Des signalements, pas de preuve officielle
Côté pompiers, Rémi Pandolfi, pompier professionnel sur le stand de secours du festival, confirme : "Des personnes sont venues en disant qu’elles avaient eu l’impression d’être piquées. Je ne peux pas dire si elles ont été piquées ou pas. Mais nous, ce qu’on leur conseille c’est d’aller dans un centre de dépistage, par précaution."
Concentrés sur les premiers secours, les pompiers n'ont pas d'outils sur leur stand pour détecter la présence de drogue dans le sang des personnes qui viennent se signaler. "On n'a vu rien de grave, pas de symptômes importants, précise Rémi Pandolfi. Mais on prend tout de même le nom des personnes et on fait remonter cela auprès de l’Agence régionale de santé et du Samu."
Les festivaliers que nous avons interrogés se montrent modérément inquiets. "Je me méfie plus dans les bars ou les boîtes", déclare l'une d'elles. Et une autre d'ajouter : "Il y a toujours des trucs inquiétants partout mais on peut rien faire, on ne va pas se mettre une armure en métal."

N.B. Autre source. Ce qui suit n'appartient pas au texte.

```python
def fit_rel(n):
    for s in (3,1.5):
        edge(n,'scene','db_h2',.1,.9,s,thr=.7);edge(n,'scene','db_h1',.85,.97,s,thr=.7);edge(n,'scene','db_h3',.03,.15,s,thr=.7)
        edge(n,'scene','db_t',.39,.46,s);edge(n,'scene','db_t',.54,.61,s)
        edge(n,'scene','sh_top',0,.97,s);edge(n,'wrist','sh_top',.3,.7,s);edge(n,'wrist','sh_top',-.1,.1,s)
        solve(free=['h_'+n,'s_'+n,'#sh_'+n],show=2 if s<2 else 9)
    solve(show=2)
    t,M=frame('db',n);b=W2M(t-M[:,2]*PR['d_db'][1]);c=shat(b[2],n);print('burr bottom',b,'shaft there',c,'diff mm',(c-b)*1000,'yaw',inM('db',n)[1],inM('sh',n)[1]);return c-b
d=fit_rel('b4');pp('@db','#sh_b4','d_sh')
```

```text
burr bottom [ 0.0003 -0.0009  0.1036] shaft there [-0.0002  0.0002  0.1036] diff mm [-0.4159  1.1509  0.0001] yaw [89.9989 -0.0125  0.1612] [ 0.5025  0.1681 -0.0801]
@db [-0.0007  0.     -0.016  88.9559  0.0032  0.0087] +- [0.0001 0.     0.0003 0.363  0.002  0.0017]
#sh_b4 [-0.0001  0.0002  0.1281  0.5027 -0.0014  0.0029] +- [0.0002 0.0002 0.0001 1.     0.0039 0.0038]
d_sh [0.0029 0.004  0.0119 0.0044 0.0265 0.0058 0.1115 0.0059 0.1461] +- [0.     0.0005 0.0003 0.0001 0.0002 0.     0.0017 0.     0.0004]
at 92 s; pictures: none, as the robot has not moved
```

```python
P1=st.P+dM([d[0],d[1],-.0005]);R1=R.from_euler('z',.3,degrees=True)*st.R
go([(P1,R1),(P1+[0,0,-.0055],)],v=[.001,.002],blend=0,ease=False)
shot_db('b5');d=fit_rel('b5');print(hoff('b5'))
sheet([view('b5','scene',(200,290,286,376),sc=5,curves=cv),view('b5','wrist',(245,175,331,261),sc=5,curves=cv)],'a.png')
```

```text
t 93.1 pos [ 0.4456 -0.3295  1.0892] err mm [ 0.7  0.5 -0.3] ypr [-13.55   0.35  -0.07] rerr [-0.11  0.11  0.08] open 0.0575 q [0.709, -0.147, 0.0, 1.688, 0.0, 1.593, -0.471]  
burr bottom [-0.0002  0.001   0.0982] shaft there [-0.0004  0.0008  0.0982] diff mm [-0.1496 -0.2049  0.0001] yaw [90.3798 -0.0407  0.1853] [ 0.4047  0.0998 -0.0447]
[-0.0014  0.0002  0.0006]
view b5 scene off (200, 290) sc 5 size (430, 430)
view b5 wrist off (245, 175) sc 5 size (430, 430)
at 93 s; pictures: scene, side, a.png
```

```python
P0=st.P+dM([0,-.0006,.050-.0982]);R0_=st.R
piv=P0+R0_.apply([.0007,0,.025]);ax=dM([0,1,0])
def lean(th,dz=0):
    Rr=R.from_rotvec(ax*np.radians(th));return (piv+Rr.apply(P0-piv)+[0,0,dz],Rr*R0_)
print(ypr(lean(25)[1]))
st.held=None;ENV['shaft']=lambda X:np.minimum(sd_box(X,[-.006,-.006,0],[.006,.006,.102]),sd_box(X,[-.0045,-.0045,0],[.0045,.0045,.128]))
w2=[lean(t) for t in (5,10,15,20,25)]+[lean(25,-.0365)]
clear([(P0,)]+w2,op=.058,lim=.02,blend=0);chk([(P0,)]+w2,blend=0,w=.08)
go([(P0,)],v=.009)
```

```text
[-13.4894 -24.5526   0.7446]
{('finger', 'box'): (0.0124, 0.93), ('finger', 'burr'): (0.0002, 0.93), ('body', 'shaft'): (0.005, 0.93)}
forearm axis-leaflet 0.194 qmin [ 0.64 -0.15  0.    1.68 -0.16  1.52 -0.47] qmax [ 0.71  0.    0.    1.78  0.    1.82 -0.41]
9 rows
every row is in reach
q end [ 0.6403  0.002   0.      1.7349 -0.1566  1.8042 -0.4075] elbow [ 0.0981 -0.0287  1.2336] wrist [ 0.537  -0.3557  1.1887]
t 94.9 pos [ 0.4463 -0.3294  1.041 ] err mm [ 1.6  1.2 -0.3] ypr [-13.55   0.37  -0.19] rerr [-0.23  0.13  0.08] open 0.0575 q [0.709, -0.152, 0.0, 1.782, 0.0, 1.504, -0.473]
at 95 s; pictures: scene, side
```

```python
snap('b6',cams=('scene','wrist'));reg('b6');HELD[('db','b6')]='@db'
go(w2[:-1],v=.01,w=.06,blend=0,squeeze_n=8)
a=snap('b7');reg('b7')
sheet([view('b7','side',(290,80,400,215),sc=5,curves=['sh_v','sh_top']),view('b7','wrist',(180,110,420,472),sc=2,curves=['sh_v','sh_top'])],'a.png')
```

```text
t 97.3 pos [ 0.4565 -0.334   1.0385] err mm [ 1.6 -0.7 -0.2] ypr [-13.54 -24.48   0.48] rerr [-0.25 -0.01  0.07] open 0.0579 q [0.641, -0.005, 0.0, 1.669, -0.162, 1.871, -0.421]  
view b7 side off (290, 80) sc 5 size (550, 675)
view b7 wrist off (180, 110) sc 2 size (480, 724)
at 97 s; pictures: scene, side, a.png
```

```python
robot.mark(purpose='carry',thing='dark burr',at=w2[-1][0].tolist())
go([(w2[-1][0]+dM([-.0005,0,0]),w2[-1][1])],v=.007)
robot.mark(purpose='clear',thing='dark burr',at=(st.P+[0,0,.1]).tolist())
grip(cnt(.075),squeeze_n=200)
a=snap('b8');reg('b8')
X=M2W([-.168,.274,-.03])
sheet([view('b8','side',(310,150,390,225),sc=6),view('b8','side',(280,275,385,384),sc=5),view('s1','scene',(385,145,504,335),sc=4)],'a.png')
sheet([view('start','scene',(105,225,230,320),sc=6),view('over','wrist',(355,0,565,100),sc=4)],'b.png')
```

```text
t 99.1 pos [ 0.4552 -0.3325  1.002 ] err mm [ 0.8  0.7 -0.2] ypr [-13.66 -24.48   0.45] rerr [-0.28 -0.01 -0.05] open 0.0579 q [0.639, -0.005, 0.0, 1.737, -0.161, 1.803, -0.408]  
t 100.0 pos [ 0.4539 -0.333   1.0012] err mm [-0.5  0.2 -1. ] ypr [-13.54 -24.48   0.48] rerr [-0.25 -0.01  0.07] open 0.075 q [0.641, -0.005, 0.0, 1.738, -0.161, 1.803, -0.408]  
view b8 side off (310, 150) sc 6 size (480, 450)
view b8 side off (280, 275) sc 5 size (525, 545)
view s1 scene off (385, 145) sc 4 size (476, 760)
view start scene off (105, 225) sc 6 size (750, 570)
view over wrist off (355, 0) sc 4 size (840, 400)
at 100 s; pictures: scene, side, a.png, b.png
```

Un festival sous étroite surveillance
Pour répondre aux "violences sexuelles et sexistes", Marsatac a été le premier festival à développer dès 2021 une application pour permettre aux victimes ou témoins de ces actes de les signaler en temps réel.
"Il y a trois niveaux d'alerte, détaille Marc Brielles, coordinateur de l'application, 'Je suis gêné.e, je suis harcelé.e, je suis en danger', à chaque signalement tous les bénévoles reçoivent l'alerte".
Pour cette édition de Marsatac, l'application a été téléchargée des centaines de fois. Il est trop tôt pour savoir combien de signalements ont été envoyés.
"S'il s'agit de violences et d'harcèlements sexuels et sexistes, les bénévoles qui ont été sensibilisés par notre parcours en ligne vont pourvoir prendre en charge la victime", explique Marc Brielles.
Si c’est plus grave, on va les accompagner sur le stand où une professionnelle du CIDFF (centre d'information sur les droits des femmes et des familles), va pouvoir intervenir et l’écouter. Après, sur d’autres agressions, on a la chance d’avoir les pompiers qui sont en maraude, qui accompagnent et qui surveillent, ainsi qu'un médecin, qui peut aussi ausculter les victimes et les réorienter vers l’hôpital si besoin."